AC Milan - FC Barcelona

Le finali di UEFA Champions League

18 maggio 1994, Olympiakó Stádio "Spyros Louis", Atene
Tabellino | Full match | Altro: 1° tempo - 2° tempo | Highlights


- Riepilogo UEFA
- Storie di calcio
- Maglia rossonera
- The Guardian
- ESPN
- Old School Panini
- Mundo Deportivo


Una gioiosa macchina da Coppa (Gigi Garanzini, "La Voce", 19 maggio 1994)

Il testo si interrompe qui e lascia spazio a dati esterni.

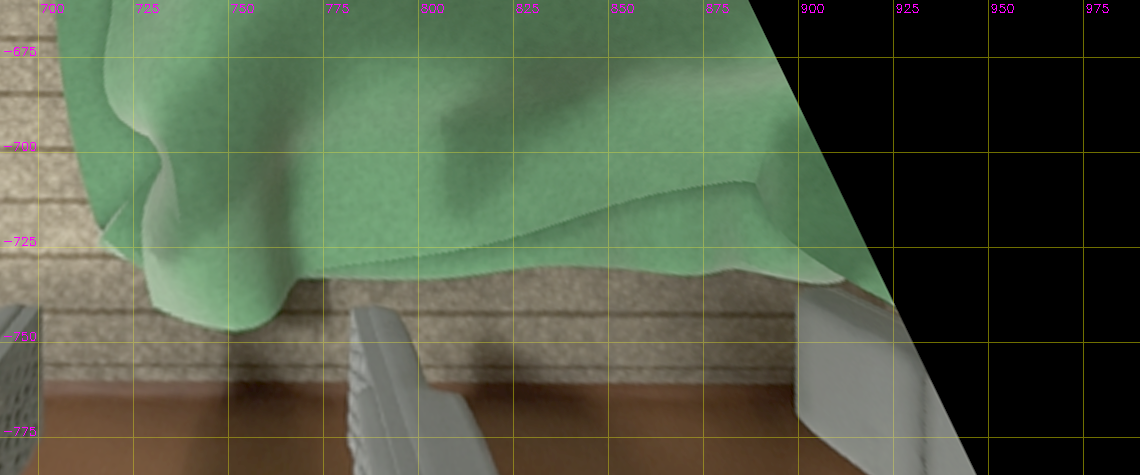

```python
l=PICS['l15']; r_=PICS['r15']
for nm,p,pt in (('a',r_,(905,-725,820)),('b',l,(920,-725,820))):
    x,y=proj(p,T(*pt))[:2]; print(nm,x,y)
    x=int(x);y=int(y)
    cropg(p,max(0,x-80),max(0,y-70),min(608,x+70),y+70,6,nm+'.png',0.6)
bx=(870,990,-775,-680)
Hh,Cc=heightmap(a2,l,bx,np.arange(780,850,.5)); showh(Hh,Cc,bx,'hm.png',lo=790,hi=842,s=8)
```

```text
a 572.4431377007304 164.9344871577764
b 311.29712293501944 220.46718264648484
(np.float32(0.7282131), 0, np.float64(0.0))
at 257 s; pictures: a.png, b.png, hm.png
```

Gliene hanno dati quattro, perché ad un certo punto si sono fermati. Hanno pensato a portare a casa le gambe – tutti meno Maldini, azzoppato di brutto – anziché infierire su di una squadra cui già avevano impartito una lezione di calcio memorabile. Superiori in tutto, una gioiosa macchina da football contro i soliti disorganizzati e velleitari convinti, chissà perché e chissà da chi, di poter vincere, anzi di aver già vinto contro un Milan che potrebbe insegnar loro come si sta in campo, come si protegge la difesa, come si riconquista palla e come si buca una retroguardia da torneo aziendale. Dopo di che, ciliegina sulla torta, alla lezione pratica potrebbe farne seguire una di teoria. Ricorrendo ad un antico proverbio spagnolo, ignoto forse a Cruyff e ai suoi: «la palabra es de plata, ma el silencio es de auro». Erano bastati pochi minuti per verificare sul campo quanto ci eravamo permessi di azzardare alla vigilia. E cioè, per quanto capace di giocare un gran calcio, una squadra con le lacune difensive del Barcellona non può essere considerata favorita netta, come si pretendeva, contro un avversario organizzato, concreto, intelligente come il Milan. Tessevano la loro brava tela, gli azulgrana, facendo correre la palla rasoterra. Ma di fronte non c'erano i pellegrini cui sono abituati dalle parti loro, c'erano invece Desailly, Donadoni, Massaro, Boban, gente capace di intuire le intenzioni, di strappar palla. 
E ci voleva subito un riflesso condizionato dal guardalinee, al 9°, per impedire al Milan di colpire a freddo. Sulla ribattuta di Boban in area, dopo respinta di Nadal, c'era Desailly in fuorigioco un attimo prima che Panucci schiacciasse in gol. Ma era evidente da parte del francese il movimento all'indietro e la non-volontà di partecipare all'azione. Ma il Milan non si smontava. Girata di Massaro parata, tentativo di Donadoni contrato e poi, al 22°, il gol. Spunto di Savicevic a destra, difesa tagliata a fettine, assist a seguire oltre il secondo palo, Massaro solo e gol nella rete sguarnita. Con Baresi e Costacurta, a quel punto, la coppa sarebbe stata in cassaforte. Ma anche così diventava dura per il Barça. Perché nemmeno Galli e Maldini fallivano un colpo e dieci metri davanti a loro Desailly organizzava la resistenza, casomai gli spagnoli alle parole della vigilia si decidessero a dar seguito ai fatti. Macché, giusto un tentativo di Romario, un affondo di Stoichkov, solletico per Rossi che si permetteva anche un po' di scena per far recapitare al bulgaro un cartellino giallo. 
C'era solo il Milan in campo, lo avrebbe capito anche un bambino. Non lo capiva invece il Barcellona, che anziché proteggere lo 0 a 1 sino al riposo continuava a ruminare il suo calcetto velleitario, tipico di chi aveva messo in preventivo una passeggiata e si ritrovava alle prese con un sesto grado. Così il Milan piazzava, a tempo scaduto, il colpo del k.o. Donadoni da sinistra saltava Ferrer come un birillo, avanzava lungo la linea di fondo e centrava su Massaro. Girata al volo di sinistro nell'angolo lontano, da manuale. Il 3 a 0 subito in avvio di ripresa. Forse un mezzo fallo di Savicevic su Nadal, che si fermava. Lo slavo invece tirava diritto, scorgeva Zubizarreta fuori porta e lo gelava con un lungo pallonetto nell'angolo lontano. Coppa in bacheca, accenno di melina del Milan e pedate a volontà degli spagnoli con una raffica di cartellini. 
Ma eran dettagli ormai. Di fronte ad un Barcellona scoppiato come un palloncino di sagra paesana, il Milan ormai scherzava. E mentre i trentamila e passa milanisti giunti fino qui ad Atene intonavano «Fabio-Fabio» arrivava anche il 4 a 0, firmato subito dopo un palo di Savicevic da Marcel Desailly. Il giocatore che più di ogni altro se l'era meritato. Un trionfo. O, se preferite, una mattanza.